JAN MOIR: The Osbournes invented actuality TV. Now, of their grief, they’re having to dwell with the results

Yes, it is very sad that Ozzy Osbourne died earlier this year. The marvellous rocker was 76 years old and no stranger to health problems.

Given his wild early life, soaked in drink, drugs and corresponding addiction problems, some might say it’s amazing he lasted so long.

Others, like me, are at an age where we now think, gosh, 76 is so young. He could have had another ten good years. At least.

But the vicissitudes of a misspent youth have a way of catching up with you in the end. Your past informs your future. There is no escape from yourself.

Grieving wife Sharon went on Piers Morgan’s Uncensored show to talk about Ozzy’s death and reveal the last words he spoke to her. Is nothing sacred any more, I thought, as she fought back the tears and chatted on.

It seemed a remarkable invasion of her own privacy to do such a thing. For surely the last communication between a husband and a wife, the final private exchanges of a dying spouse to the woman he had been married to for 43 years should have remained exactly that – private.

Instead, Sharon told the world that Ozzy had woken her up by going up and down to the bathroom all night and at around 4.30am had said: ‘Kiss me. Hug me tight.’ Then he went to his home gym, exercised on his cross trainer for 20 minutes before having a heart attack and dying on the spot.

He is now buried under an apple tree at the family home in Buckinghamshire and had expressed a desire for the family to make cider from the fruit and have a drink on him.

MTV show The Osbournes began in 2002 and featured the home life of Sharon, Ozzy and children Jack and Kelly. It made stars of all the participating Osbournes

Grieving wife Sharon went on Piers Morgan’s Uncensored show to talk about Ozzy’s death and reveal the last words he spoke to her

For a man who once bit the head off a bat and spent his last years biting into his beloved burritos, Ozzy was funny to the last.

Sharon told Piers she is contemplating publishing his unseen diaries and sketches because nevermind negotiating the grief, Ozzy was a one-man goldmine and dead or alive, the business of show and burnishing of legacy must go on.

Sharon was a loving wife but she was also her husband’s manager and as shrewd and smart as they come. Repackaged greatest hits collections cannot be far off, either.

Perhaps we shouldn’t be surprised by this onscreen lack of filter. For the Osbournes are reality television royalty.

They were the first celebrities to allow themselves to be filmed at home, fly on the Hollywood-wall style.

The resulting MTV show The Osbournes began in 2002 and featured the home life of Sharon, Ozzy and children Jack and Kelly, although eldest daughter Aimee did not participate.

It was a smash hit, this weirdo, oddball family with their incontinent pets who squabbled with their neighbours and fought with each other.

It had a huge cultural impact and spawned – I think that is the correct word – many, many imitators.
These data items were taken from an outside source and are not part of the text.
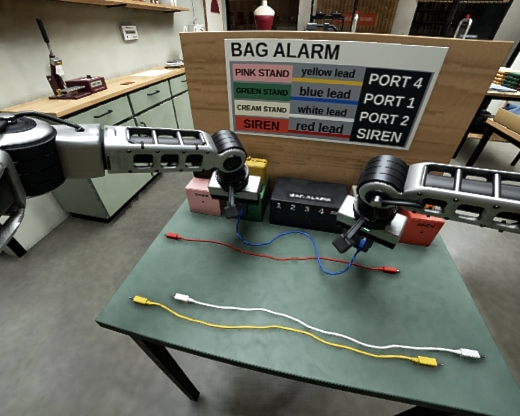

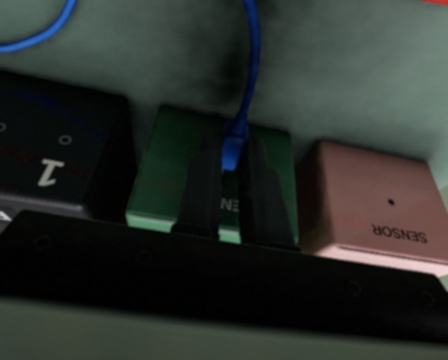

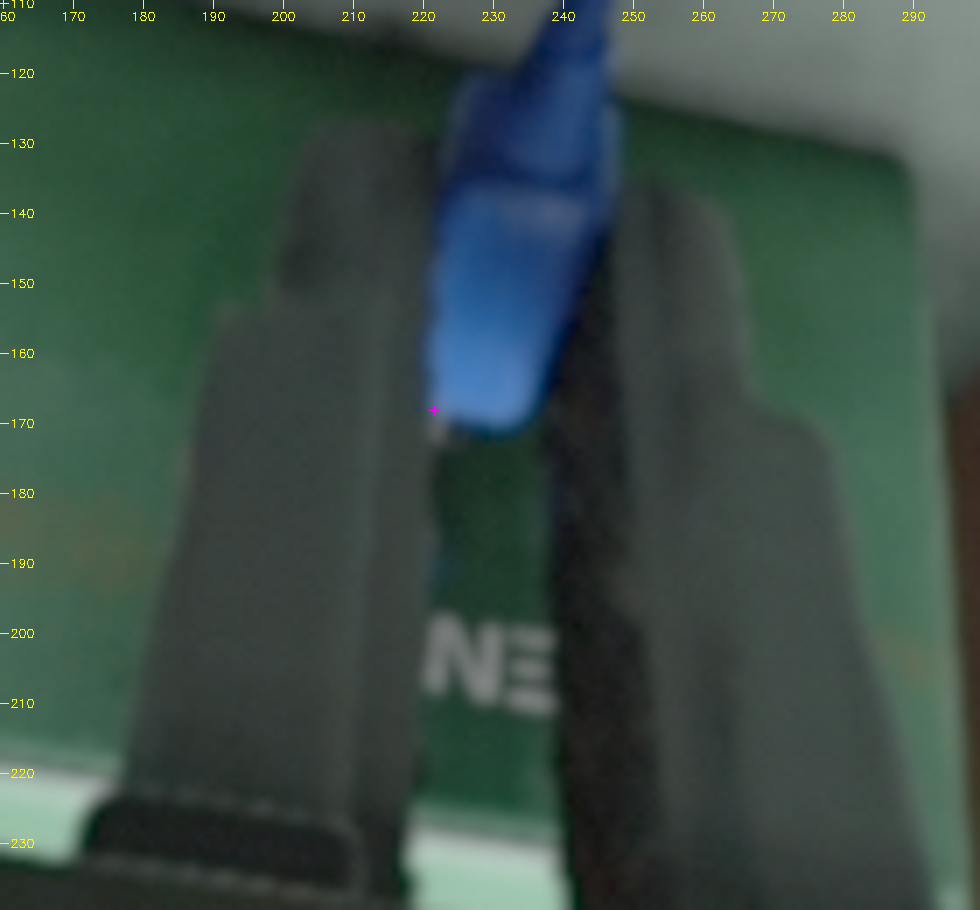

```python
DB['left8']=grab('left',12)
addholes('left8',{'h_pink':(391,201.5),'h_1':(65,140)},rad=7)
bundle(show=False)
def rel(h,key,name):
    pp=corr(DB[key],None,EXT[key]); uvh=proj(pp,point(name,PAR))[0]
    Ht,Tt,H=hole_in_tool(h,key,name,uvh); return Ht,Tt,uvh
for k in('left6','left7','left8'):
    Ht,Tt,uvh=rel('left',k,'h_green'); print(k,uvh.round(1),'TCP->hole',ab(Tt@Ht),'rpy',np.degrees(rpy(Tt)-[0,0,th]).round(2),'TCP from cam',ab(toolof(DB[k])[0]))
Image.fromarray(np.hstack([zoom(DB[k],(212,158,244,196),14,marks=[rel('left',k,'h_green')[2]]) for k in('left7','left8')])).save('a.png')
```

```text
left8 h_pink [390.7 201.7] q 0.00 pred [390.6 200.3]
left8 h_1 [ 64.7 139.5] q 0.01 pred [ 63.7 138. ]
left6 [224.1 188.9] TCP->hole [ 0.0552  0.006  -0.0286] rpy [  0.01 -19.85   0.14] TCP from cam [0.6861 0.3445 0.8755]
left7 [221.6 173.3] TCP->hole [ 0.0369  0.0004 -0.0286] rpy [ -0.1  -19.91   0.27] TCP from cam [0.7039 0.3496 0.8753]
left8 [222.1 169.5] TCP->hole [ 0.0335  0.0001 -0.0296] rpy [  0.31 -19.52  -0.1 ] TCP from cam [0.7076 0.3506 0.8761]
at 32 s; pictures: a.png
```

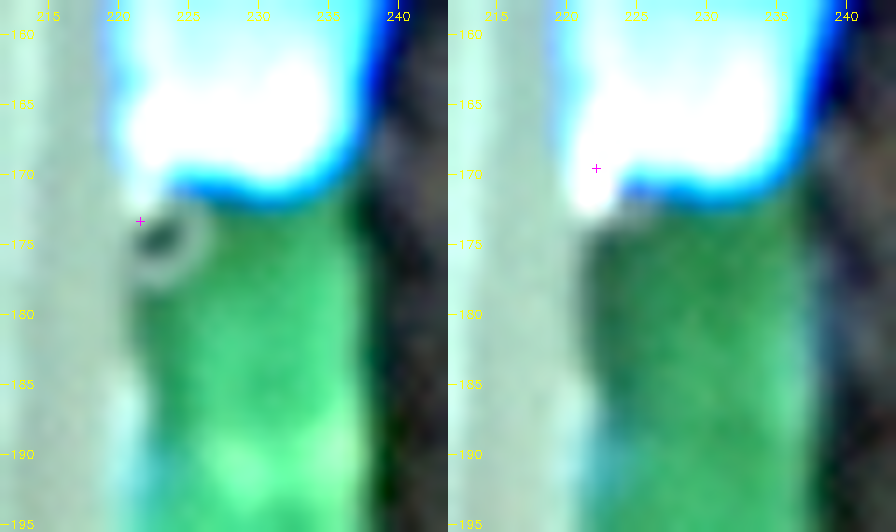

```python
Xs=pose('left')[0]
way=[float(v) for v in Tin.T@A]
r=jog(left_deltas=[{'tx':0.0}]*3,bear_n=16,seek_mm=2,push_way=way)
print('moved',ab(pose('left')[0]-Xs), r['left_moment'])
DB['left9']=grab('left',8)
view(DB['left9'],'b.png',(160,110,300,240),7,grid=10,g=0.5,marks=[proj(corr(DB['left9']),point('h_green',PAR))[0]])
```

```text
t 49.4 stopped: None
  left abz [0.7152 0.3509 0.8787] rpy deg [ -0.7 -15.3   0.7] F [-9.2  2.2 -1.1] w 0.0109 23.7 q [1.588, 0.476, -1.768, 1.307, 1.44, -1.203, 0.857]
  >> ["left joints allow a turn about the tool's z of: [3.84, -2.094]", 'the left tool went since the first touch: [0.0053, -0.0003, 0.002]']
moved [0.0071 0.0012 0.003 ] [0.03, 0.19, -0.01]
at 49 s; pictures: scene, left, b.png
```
Without Sharon and Ozzy there would be no Paris Hilton reality show, no Keeping Up With The Kardashians, no Katie Price, no Furys, no Totally Scott Lee and no The Baldwins and wouldn’t that have been quite wonderful?

Even Jacob Rees-Mogg attempted to stage his own Osbournes-style reality show but it didn’t really work.

Jacob is no Ozzy and his wife Helena Anne Beatrix Wentworth Fitzwilliam aka Lady Rees-Mogg is no Sharon – what with being rather nice and well-mannered and not given to throwing giant hams over the wall because the neighbours won’t stop playing tennis, don’t ask.

The show made stars of all the participating Osbournes.

Despite a notable lack of any inherited showbiz talent, gumption or skills Kelly became a pop star, and Jack became a presenter and reality show contestant, while Sharon became a talk show host and a judge on The X Factor and America’s Got Talent.

Ozzy just went from strength to strength.

Mother and daughter have both been using weight-loss drugs and Kelly is upset over online remarks about her appearance.

‘To the people who keep thinking they’re being funny and mean by writing comments like “Are you ill,” or “Get off Ozempic, you don’t look right”. My dad just died, and I’m doing the best that I can, and the only thing I have to live for right now is my family,’ she said in a since-deleted clip.

Poor Kelly. I feel for her at this dark moment. However, if you invite the public into your life and then profit handsomely from that association and their interest in you, you can’t just turn off their attentions when it suits.

Kelly doesn’t deserve the snide anonymous online comments underneath her photographs – who does? – but one wonders if reality stars bring it upon themselves to a certain degree.

Certainly, big sister Aimee never got the star treatment that came with MTV success, but she never experienced the dark side either.

Perhaps Sharon understands this all too well, a bold woman who is no stranger to extremes and has lived her life to the max.

She buried her beloved husband less than six months ago and, before the year is over, she is already out there and she is on it.

The book, the drawings, the love, the legacy, here it all comes, whooshing down the airwaves.

Yet despite everything, her fretful words of loss and regret were moving, the sentiment instantly familiar to anyone who has been bereaved.

‘If only I’d have told him I loved him more. If only I’d have held him tighter,’ she told the show’s millions of You Tube subscribers. It is the same sad story, whether you are famous or not.

And that is the reality of it.

Starmer Lords it over us with false promises

One of Sir Keir Starmer’s many false election promises was that he would replace ‘the House of Lords with a new democratically elected second chamber’.

Another complete fib.

Not only has the HOL not been replaced or abolished, this week the embattled PM shovelled another 25 Labour peers in there.

As a politician he is that terrible, sanctimonious mix of faux outrage and fake morality masquerading as principles.

As a man, he’s even worse.

Surely he can’t struggle on for much longer? Fingers crossed.

Two teenagers are publicly speaking up against Australia’s new under-16’s social media ban, challenging the policy in the country’s highest court. They argue that the law removes their right to ‘free communication’ – and that instead of restricting access for children, the Australian government should be devoting their resources to tackling harmful online content.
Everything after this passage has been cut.